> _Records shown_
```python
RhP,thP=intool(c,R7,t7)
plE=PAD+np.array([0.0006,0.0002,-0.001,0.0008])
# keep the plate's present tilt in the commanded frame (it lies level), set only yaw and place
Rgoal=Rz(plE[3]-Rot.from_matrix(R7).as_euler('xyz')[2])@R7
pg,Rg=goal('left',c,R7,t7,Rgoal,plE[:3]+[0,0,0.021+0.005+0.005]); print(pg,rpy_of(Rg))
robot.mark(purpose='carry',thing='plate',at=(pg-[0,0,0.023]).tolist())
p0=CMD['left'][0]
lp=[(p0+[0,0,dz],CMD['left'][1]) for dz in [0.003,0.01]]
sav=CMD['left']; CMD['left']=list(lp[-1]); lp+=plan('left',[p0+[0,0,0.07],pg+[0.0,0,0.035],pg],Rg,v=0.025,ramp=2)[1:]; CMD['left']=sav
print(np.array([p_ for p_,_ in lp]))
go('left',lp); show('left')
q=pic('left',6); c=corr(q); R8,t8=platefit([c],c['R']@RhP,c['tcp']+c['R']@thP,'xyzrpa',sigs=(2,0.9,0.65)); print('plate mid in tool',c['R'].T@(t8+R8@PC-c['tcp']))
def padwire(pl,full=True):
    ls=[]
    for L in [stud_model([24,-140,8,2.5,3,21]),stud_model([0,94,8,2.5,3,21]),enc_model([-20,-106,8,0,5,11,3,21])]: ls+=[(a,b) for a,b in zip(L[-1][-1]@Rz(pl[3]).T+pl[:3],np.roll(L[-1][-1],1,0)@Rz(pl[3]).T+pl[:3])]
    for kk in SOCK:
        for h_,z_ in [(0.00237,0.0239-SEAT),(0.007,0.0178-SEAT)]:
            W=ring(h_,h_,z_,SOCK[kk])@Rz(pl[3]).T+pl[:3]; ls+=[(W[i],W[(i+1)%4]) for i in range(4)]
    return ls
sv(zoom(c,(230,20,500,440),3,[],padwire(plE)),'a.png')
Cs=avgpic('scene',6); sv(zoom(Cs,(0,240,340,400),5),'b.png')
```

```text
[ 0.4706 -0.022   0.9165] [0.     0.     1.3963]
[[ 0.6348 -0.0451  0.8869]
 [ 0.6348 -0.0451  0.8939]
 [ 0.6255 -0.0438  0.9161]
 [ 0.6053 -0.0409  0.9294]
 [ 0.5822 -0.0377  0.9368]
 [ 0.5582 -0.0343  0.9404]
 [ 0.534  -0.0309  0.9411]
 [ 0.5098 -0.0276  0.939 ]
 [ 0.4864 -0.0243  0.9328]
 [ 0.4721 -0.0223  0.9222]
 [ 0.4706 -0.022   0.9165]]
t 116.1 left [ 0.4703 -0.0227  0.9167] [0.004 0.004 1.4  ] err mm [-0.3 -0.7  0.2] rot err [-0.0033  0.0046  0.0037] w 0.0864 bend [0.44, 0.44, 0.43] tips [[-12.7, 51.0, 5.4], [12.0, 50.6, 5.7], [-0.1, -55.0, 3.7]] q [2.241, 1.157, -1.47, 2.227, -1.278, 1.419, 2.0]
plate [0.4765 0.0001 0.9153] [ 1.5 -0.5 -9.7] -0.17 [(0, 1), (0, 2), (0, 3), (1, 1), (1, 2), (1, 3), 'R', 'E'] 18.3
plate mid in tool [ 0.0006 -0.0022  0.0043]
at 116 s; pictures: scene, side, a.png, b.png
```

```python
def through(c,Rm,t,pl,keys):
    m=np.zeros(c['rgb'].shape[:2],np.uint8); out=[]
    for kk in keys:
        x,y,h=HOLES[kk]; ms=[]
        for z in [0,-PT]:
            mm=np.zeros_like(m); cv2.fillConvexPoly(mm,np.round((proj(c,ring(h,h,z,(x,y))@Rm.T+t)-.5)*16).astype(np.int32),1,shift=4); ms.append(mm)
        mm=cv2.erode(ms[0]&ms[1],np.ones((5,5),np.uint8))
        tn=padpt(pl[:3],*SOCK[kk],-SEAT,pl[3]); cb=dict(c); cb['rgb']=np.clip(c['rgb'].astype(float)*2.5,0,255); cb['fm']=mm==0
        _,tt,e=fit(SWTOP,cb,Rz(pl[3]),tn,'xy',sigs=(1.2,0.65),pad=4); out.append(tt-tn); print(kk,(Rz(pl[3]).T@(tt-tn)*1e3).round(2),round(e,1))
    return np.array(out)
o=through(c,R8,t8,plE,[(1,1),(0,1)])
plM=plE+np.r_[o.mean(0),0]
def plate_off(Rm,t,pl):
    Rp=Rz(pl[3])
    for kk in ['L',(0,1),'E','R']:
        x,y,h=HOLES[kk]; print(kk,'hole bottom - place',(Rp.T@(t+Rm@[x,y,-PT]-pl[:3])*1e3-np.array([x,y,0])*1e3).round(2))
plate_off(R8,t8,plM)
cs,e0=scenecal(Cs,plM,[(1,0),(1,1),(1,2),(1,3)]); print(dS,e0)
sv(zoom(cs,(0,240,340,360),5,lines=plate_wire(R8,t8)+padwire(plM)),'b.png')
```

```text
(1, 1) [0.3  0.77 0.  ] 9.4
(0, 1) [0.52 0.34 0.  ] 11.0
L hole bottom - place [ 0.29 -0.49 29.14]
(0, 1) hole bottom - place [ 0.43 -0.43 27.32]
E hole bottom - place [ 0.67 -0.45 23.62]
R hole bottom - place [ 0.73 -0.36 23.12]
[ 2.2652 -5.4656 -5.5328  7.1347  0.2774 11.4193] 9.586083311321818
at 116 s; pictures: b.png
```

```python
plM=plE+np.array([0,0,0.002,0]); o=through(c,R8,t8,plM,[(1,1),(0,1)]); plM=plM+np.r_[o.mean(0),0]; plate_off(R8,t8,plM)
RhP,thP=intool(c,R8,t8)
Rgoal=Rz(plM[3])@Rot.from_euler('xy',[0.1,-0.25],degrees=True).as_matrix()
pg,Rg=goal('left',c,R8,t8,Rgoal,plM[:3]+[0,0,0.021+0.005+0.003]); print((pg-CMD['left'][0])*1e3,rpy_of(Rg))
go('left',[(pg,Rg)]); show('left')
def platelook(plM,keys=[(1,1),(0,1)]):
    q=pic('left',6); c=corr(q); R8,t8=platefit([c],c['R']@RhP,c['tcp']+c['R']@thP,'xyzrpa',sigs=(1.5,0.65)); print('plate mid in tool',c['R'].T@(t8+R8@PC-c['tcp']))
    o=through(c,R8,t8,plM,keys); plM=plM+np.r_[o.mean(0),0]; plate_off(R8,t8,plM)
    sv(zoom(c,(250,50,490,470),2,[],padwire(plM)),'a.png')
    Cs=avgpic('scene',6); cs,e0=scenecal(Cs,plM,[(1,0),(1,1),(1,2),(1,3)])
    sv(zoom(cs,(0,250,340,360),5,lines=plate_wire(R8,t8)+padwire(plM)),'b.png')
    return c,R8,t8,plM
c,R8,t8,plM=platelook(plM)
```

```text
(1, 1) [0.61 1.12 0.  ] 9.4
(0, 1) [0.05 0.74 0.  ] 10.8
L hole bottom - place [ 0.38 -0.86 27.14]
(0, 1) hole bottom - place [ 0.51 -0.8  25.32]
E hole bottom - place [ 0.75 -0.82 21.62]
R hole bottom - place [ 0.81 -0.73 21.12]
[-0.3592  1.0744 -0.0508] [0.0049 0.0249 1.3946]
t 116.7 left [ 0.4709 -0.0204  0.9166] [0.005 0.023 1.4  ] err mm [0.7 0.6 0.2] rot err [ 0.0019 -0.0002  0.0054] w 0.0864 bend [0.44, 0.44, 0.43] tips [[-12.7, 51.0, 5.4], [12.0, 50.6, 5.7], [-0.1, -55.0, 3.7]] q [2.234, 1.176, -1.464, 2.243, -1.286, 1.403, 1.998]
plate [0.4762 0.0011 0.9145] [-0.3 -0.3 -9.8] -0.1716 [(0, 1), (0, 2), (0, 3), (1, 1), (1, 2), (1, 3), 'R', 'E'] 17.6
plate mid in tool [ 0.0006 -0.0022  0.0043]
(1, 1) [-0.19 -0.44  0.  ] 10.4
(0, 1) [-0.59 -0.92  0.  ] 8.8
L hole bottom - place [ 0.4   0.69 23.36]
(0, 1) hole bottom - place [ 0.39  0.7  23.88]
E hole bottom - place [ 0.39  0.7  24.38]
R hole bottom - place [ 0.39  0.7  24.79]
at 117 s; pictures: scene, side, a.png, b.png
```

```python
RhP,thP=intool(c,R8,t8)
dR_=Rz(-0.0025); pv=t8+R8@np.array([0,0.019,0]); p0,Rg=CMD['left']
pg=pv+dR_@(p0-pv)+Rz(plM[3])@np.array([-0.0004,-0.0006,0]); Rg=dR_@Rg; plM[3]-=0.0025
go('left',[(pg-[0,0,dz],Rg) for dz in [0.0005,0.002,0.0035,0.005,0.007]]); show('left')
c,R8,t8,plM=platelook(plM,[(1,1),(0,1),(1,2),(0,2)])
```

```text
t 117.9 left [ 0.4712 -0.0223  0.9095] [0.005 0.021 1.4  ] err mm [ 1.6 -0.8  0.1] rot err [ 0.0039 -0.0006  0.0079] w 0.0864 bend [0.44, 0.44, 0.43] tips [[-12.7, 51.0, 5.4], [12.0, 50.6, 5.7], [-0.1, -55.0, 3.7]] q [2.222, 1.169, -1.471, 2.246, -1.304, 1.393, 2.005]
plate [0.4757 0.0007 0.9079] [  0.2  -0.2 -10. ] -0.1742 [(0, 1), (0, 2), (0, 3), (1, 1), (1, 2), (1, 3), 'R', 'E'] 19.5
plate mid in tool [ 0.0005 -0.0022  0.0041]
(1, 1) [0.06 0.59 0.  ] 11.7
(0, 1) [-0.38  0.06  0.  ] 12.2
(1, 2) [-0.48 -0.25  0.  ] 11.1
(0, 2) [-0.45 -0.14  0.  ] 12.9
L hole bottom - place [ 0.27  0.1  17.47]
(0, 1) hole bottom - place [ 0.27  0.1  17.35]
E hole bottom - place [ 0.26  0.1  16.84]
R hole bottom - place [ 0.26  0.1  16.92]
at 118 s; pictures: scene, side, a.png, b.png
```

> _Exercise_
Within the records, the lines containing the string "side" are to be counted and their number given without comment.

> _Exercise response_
3